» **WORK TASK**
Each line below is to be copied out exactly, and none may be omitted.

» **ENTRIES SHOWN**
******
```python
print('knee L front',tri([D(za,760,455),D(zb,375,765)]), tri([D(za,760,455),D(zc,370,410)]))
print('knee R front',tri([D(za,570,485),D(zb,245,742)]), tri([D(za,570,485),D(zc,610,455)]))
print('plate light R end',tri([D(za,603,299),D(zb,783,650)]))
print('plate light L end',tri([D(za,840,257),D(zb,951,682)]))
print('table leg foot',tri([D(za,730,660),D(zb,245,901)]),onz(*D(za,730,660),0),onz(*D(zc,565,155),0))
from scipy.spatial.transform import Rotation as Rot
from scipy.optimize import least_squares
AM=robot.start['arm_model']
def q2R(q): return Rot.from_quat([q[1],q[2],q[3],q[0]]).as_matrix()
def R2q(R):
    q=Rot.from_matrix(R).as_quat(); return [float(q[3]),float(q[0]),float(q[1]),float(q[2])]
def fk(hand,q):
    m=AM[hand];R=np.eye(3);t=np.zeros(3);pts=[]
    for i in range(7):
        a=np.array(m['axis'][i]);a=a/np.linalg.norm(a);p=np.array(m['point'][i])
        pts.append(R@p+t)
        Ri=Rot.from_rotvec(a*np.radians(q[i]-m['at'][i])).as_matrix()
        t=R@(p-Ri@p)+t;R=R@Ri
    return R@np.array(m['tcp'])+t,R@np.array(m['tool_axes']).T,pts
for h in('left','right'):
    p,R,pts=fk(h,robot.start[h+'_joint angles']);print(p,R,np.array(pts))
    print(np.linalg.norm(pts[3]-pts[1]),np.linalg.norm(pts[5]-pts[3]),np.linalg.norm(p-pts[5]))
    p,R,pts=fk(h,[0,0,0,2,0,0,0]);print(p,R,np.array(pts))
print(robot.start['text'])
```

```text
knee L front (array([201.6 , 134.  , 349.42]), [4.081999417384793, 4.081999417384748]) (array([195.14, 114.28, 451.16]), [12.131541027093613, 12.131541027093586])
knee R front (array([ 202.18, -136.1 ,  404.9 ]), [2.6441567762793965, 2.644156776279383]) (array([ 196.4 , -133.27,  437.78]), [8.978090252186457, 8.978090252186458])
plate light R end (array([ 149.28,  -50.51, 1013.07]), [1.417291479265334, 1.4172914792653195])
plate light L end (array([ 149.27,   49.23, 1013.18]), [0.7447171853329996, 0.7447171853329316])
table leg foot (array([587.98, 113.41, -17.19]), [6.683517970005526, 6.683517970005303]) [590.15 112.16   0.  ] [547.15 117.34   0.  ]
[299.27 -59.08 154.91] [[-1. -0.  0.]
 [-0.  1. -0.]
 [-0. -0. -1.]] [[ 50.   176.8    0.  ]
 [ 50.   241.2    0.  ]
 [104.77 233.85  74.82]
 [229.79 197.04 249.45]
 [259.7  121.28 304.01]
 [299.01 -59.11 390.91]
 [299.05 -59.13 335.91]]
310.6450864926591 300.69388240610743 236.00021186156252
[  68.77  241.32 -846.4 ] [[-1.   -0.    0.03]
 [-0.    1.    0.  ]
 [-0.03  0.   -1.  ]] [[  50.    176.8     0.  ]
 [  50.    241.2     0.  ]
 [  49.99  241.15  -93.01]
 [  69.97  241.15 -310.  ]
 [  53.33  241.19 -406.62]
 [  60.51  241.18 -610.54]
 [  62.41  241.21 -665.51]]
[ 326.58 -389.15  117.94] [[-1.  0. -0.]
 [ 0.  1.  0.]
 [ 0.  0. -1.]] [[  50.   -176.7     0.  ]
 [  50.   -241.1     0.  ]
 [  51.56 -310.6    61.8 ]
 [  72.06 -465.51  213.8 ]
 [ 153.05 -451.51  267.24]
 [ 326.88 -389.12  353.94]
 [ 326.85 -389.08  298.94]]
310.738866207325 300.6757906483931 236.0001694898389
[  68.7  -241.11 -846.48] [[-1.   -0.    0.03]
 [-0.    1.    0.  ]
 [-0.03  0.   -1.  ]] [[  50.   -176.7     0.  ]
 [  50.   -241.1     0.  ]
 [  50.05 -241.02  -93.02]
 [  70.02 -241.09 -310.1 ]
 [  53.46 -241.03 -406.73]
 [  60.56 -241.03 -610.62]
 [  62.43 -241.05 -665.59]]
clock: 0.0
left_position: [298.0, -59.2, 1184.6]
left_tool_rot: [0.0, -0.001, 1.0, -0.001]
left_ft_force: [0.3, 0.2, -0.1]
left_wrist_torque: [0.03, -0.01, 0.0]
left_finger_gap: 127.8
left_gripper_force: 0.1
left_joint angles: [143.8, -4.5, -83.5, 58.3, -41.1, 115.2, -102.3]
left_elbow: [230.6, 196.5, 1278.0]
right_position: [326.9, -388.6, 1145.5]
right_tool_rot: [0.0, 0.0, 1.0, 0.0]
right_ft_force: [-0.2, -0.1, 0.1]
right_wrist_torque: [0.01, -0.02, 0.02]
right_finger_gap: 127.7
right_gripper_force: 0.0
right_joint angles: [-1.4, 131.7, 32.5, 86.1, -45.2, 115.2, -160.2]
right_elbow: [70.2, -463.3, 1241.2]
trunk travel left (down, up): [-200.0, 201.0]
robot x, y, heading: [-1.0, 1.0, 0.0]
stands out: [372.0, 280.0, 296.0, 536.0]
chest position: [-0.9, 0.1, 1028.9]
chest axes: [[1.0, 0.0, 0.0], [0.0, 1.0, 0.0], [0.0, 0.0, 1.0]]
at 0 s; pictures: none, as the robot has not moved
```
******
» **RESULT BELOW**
```python
print('knee L front',tri([D(za,760,455),D(zb,375,765)]), tri([D(za,760,455),D(zc,370,410)]))
print('knee R front',tri([D(za,570,485),D(zb,245,742)]), tri([D(za,570,485),D(zc,610,455)]))
print('plate light R end',tri([D(za,603,299),D(zb,783,650)]))
print('plate light L end',tri([D(za,840,257),D(zb,951,682)]))
print('table leg foot',tri([D(za,730,660),D(zb,245,901)]),onz(*D(za,730,660),0),onz(*D(zc,565,155),0))
from scipy.spatial.transform import Rotation as Rot
from scipy.optimize import least_squares
AM=robot.start['arm_model']
def q2R(q): return Rot.from_quat([q[1],q[2],q[3],q[0]]).as_matrix()
def R2q(R):
    q=Rot.from_matrix(R).as_quat(); return [float(q[3]),float(q[0]),float(q[1]),float(q[2])]
def fk(hand,q):
    m=AM[hand];R=np.eye(3);t=np.zeros(3);pts=[]
    for i in range(7):
        a=np.array(m['axis'][i]);a=a/np.linalg.norm(a);p=np.array(m['point'][i])
        pts.append(R@p+t)
        Ri=Rot.from_rotvec(a*np.radians(q[i]-m['at'][i])).as_matrix()
        t=R@(p-Ri@p)+t;R=R@Ri
    return R@np.array(m['tcp'])+t,R@np.array(m['tool_axes']).T,pts
for h in('left','right'):
    p,R,pts=fk(h,robot.start[h+'_joint angles']);print(p,R,np.array(pts))
    print(np.linalg.norm(pts[3]-pts[1]),np.linalg.norm(pts[5]-pts[3]),np.linalg.norm(p-pts[5]))
    p,R,pts=fk(h,[0,0,0,2,0,0,0]);print(p,R,np.array(pts))
print(robot.start['text'])
```

```text
knee L front (array([201.6 , 134.  , 349.42]), [4.081999417384793, 4.081999417384748]) (array([195.14, 114.28, 451.16]), [12.131541027093613, 12.131541027093586])
knee R front (array([ 202.18, -136.1 ,  404.9 ]), [2.6441567762793965, 2.644156776279383]) (array([ 196.4 , -133.27,  437.78]), [8.978090252186457, 8.978090252186458])
plate light R end (array([ 149.28,  -50.51, 1013.07]), [1.417291479265334, 1.4172914792653195])
plate light L end (array([ 149.27,   49.23, 1013.18]), [0.7447171853329996, 0.7447171853329316])
table leg foot (array([587.98, 113.41, -17.19]), [6.683517970005526, 6.683517970005303]) [590.15 112.16   0.  ] [547.15 117.34   0.  ]
[299.27 -59.08 154.91] [[-1. -0.  0.]
 [-0.  1. -0.]
 [-0. -0. -1.]] [[ 50.   176.8    0.  ]
 [ 50.   241.2    0.  ]
 [104.77 233.85  74.82]
 [229.79 197.04 249.45]
 [259.7  121.28 304.01]
 [299.01 -59.11 390.91]
 [299.05 -59.13 335.91]]
310.6450864926591 300.69388240610743 236.00021186156252
[  68.77  241.32 -846.4 ] [[-1.   -0.    0.03]
 [-0.    1.    0.  ]
 [-0.03  0.   -1.  ]] [[  50.    176.8     0.  ]
 [  50.    241.2     0.  ]
 [  49.99  241.15  -93.01]
 [  69.97  241.15 -310.  ]
 [  53.33  241.19 -406.62]
 [  60.51  241.18 -610.54]
 [  62.41  241.21 -665.51]]
[ 326.58 -389.15  117.94] [[-1.  0. -0.]
 [ 0.  1.  0.]
 [ 0.  0. -1.]] [[  50.   -176.7     0.  ]
 [  50.   -241.1     0.  ]
 [  51.56 -310.6    61.8 ]
 [  72.06 -465.51  213.8 ]
 [ 153.05 -451.51  267.24]
 [ 326.88 -389.12  353.94]
 [ 326.85 -389.08  298.94]]
310.738866207325 300.6757906483931 236.0001694898389
[  68.7  -241.11 -846.48] [[-1.   -0.    0.03]
 [-0.    1.    0.  ]
 [-0.03  0.   -1.  ]] [[  50.   -176.7     0.  ]
 [  50.   -241.1     0.  ]
 [  50.05 -241.02  -93.02]
 [  70.02 -241.09 -310.1 ]
 [  53.46 -241.03 -406.73]
 [  60.56 -241.03 -610.62]
 [  62.43 -241.05 -665.59]]
clock: 0.0
left_position: [298.0, -59.2, 1184.6]
left_tool_rot: [0.0, -0.001, 1.0, -0.001]
left_ft_force: [0.3, 0.2, -0.1]
left_wrist_torque: [0.03, -0.01, 0.0]
left_finger_gap: 127.8
left_gripper_force: 0.1
left_joint angles: [143.8, -4.5, -83.5, 58.3, -41.1, 115.2, -102.3]
left_elbow: [230.6, 196.5, 1278.0]
right_position: [326.9, -388.6, 1145.5]
right_tool_rot: [0.0, 0.0, 1.0, 0.0]
right_ft_force: [-0.2, -0.1, 0.1]
right_wrist_torque: [0.01, -0.02, 0.02]
right_finger_gap: 127.7
right_gripper_force: 0.0
right_joint angles: [-1.4, 131.7, 32.5, 86.1, -45.2, 115.2, -160.2]
right_elbow: [70.2, -463.3, 1241.2]
trunk travel left (down, up): [-200.0, 201.0]
robot x, y, heading: [-1.0, 1.0, 0.0]
stands out: [372.0, 280.0, 296.0, 536.0]
chest position: [-0.9, 0.1, 1028.9]
chest axes: [[1.0, 0.0, 0.0], [0.0, 1.0, 0.0], [0.0, 0.0, 1.0]]
at 0 s; pictures: none, as the robot has not moved
```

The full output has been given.